Preuve illicite du salarié : réponse de la Cour de cassation en 2026

Une décision importante pour les entreprises en contentieux prud’homal

La chambre sociale de la Cour de cassation a rendu, le 1er avril 2026, un arrêt intéressant sur la recevabilité d’une preuve obtenue de manière illicite par un salarié.

L’affaire opposait une société à un salarié licencié pour faute grave. Le salarié contestait son licenciement devant la juridiction prud’homale. Dans ce cadre, il avait produit des documents récupérés sur l’ordinateur du dirigeant de l’entreprise.

L’employeur soutenait que ces pièces devaient être écartées, car elles avaient été obtenues illicitement : le salarié avait pénétré dans le système informatique de la société, durant sa mise à pied conservatoire, pour récupérer les fichiers.

La Cour de cassation rejette le pourvoi de l’employeur.

Elle rappelle un principe désormais central : une preuve illicite ou déloyale n’est pas automatiquement irrecevable. Le juge doit vérifier si sa production est indispensable à l’exercice du droit à la preuve et si l’atteinte portée aux droits opposés est strictement proportionnée.

Les faits : un salarié témoin dans une affaire de harcèlement moral

Le salarié avait été engagé en qualité de technicien polyvalent en janvier 2011.

Dans le cadre d’une enquête visant le dirigeant de la société pour des faits de harcèlement moral commis à l’encontre d’une collègue, le salarié avait confirmé l’existence de ces faits.

Quelques mois plus tard, à la demande du dirigeant, il avait rédigé une attestation en faveur de celui-ci, en prévision de sa comparution devant la juridiction pénale.

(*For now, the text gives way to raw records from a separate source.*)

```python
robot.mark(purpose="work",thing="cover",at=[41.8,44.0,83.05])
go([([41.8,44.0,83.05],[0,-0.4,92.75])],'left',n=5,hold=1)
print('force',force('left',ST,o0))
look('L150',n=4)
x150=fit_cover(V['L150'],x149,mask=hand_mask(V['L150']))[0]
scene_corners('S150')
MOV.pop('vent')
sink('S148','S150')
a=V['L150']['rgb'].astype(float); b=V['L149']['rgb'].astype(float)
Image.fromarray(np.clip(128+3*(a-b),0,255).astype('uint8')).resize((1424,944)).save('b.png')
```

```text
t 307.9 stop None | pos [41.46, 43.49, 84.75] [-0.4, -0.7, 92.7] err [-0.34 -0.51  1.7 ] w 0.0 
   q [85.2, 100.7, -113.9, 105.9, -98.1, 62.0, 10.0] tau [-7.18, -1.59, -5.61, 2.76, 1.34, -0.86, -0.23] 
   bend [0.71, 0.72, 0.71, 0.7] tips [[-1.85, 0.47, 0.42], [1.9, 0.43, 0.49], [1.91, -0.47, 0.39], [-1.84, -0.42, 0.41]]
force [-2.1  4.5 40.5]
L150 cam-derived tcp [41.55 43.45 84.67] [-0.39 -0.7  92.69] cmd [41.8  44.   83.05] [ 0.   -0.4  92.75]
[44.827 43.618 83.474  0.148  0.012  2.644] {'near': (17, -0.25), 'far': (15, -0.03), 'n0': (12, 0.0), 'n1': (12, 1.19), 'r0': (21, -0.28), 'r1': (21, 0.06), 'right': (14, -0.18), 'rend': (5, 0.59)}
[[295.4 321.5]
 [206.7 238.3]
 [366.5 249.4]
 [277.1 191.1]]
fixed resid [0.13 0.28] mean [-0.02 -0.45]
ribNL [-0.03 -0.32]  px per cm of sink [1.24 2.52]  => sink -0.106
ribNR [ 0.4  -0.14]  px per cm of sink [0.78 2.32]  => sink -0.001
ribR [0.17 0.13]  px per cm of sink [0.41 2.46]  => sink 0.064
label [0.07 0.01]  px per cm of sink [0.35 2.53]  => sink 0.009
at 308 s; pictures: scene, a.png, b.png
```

Le dirigeant a ensuite été déclaré coupable de harcèlement moral par le tribunal correctionnel puis par la cour d’appel. Son pourvoi n’a pas été admis.

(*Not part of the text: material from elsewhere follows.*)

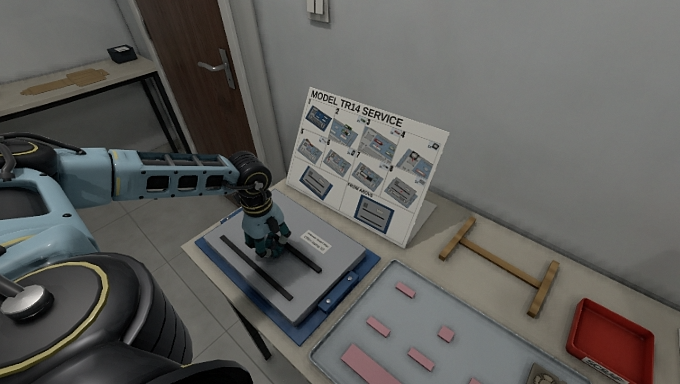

Le salarié a, de son côté, déposé plainte pour subornation de témoin. Le dirigeant a été condamné pour ces faits par un jugement confirmé par un arrêt devenu définitif.

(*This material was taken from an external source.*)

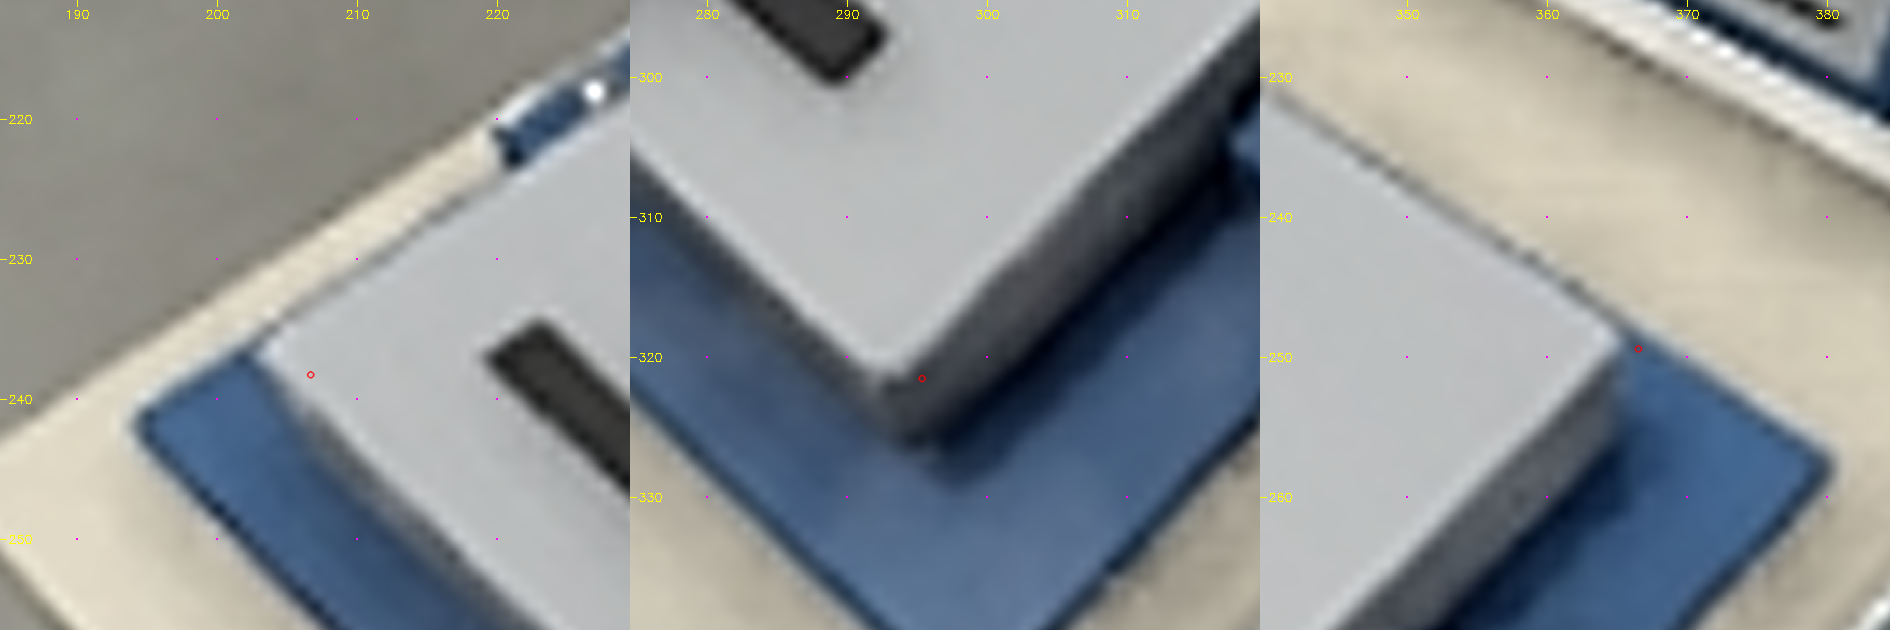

Dans ce contexte, le salarié a été licencié pour faute grave. La lettre de licenciement invoquait notamment un comportement déloyal, une perturbation du fonctionnement de l’entreprise, une utilisation de l’ordinateur professionnel à des fins privées et des téléchargements ou utilisations de contenus illégaux.

Le salarié a contesté la rupture devant le conseil de prud’hommes.

Le point central : des documents récupérés sur l’ordinateur du dirigeant

Pour défendre sa position, le salarié avait produit plusieurs documents récupérés sur l’ordinateur du dirigeant.

Ces documents visaient à démontrer, selon lui, que son licenciement était en réalité lié au témoignage qu’il avait apporté dans l’affaire de harcèlement moral.

L’employeur demandait que ces pièces soient déclarées irrecevables, au motif qu’elles avaient été obtenues de manière illicite et déloyale.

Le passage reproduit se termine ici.